What I understand is happening with the XL-1 in this mode, is that the camera captures one field (i.e. half the 480 lines = 240 lines in the NTSC system), and then fills in the missing half "electronically". So it fills in the missing interlaced lines to produce a sort of fake "progressive" scan, but at the expense of half your available resolution. When going to film, you need all the resolution you can possibly get hold of ........ so this is not such a smart idea. Not to mention the problems with the jerkiness or strobbing effect in this mode. However, this mode works great when (1) you use "freeze frame" during video playback (i.e. the result is better than in "interlaced" scanning mode) ....... and (2) when capturing a still frame for use in a computer etc. I'm told it also looks O.K. if you stay on tape (and some people tell me they prefer the "look" of the video in this mode ...... several people have told me this, in fact). And I know of one production in Seattle shooting in frame mode, that intends blowing up to film.

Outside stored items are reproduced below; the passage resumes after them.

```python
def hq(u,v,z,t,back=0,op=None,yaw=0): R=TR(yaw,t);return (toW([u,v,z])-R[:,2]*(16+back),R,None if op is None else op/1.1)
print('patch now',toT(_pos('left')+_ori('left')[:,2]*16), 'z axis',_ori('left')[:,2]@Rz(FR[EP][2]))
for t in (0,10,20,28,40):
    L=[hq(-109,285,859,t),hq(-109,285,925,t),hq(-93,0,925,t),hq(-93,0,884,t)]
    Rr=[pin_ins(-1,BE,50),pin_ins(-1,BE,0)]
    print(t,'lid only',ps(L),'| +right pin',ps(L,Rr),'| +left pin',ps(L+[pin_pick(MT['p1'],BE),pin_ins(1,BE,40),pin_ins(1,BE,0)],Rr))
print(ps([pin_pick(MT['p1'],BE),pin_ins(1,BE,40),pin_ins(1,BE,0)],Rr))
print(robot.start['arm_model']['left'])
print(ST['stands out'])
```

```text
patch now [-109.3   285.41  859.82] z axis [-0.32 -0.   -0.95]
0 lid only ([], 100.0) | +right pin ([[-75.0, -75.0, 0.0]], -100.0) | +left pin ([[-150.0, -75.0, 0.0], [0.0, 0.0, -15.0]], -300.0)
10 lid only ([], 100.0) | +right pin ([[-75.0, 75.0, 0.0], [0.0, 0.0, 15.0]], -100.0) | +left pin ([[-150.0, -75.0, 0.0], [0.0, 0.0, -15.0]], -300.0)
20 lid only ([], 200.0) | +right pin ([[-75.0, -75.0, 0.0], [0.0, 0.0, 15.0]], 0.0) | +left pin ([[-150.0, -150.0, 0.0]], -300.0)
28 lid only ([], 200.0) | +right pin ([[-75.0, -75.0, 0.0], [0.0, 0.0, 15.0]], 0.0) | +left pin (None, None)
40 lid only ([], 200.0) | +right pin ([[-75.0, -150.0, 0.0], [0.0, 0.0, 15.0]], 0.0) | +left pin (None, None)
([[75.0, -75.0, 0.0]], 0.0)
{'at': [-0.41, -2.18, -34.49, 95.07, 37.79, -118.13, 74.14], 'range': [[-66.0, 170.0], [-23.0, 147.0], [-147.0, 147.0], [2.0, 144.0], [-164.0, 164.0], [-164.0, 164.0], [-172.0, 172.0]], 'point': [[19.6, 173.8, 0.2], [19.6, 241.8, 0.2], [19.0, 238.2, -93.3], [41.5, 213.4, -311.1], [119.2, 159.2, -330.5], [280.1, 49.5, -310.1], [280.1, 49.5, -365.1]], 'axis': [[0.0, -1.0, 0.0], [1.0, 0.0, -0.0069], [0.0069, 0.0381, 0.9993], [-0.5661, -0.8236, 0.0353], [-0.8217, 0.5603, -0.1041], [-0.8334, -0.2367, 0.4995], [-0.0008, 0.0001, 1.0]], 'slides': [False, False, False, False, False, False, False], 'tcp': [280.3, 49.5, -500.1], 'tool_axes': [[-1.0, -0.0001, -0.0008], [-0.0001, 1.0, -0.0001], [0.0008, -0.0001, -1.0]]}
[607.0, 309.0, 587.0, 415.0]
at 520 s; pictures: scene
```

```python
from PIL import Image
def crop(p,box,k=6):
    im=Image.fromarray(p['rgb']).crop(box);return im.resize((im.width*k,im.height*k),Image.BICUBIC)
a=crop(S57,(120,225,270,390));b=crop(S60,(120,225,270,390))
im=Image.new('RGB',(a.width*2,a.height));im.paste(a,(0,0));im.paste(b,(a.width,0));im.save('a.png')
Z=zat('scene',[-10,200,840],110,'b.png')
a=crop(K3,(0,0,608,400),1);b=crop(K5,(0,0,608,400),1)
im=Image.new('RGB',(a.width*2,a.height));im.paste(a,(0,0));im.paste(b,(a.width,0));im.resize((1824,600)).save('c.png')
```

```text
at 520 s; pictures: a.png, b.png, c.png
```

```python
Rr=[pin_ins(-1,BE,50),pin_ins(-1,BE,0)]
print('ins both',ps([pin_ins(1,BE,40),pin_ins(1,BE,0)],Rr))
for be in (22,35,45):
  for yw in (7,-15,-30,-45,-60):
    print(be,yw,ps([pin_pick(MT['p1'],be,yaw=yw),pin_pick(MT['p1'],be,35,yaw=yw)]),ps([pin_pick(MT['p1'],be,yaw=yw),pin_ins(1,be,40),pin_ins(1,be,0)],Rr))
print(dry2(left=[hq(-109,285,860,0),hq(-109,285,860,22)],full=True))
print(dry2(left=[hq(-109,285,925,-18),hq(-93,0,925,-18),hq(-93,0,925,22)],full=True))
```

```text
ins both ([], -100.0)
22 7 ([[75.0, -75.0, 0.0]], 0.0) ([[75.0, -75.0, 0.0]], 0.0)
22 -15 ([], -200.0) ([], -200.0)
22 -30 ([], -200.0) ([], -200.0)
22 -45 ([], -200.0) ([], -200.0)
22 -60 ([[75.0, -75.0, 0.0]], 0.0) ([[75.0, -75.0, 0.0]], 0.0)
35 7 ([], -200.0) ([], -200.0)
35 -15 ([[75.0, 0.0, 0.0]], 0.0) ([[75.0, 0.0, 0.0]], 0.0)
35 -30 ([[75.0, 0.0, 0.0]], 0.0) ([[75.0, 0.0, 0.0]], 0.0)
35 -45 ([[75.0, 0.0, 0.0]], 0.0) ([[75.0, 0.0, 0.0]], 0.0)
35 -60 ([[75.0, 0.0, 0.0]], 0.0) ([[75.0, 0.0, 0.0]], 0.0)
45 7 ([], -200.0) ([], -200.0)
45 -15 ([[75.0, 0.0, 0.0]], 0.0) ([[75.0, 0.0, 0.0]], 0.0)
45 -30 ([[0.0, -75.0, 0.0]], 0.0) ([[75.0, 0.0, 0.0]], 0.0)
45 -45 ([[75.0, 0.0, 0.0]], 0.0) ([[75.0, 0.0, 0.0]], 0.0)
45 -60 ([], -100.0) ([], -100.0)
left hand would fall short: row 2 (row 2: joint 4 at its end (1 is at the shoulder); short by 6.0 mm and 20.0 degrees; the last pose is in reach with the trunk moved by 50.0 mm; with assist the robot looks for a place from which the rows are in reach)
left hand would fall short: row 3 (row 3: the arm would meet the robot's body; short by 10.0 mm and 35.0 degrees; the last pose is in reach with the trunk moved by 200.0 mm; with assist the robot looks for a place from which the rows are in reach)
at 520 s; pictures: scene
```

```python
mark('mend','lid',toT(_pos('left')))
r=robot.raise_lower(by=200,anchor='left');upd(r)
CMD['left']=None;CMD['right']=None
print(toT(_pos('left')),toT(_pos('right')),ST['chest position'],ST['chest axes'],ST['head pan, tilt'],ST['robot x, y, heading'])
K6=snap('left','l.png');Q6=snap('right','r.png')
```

The second (main) piece of advise I can give you for the XL-1 if blowing up to film, is to not use the 16:9 setting with this particular camera, even if you are wanting 16:9 framing in the end. If you need the 16:9 frame as the final result, still shoot the normal 4:3, but frame for 16:9 in the viewfinder (masking off your monitor can also help in this regard). You will lose overall vertical resolution going to 16:9 no matter which route you go ..... about 20% in fact. But it is better NOT to switch to the 16:9 setting on the XL-1 camera at the time of shooting if blowing up to film. You will get a better result blowing up to film, if you let the lab extract the 16:9 or 1:1.85 frame from the full frame recording, at the time of the conversion process to film (I had the technical reason for this explained to me, but not sure if I can remember it clearly enough to repeat it?).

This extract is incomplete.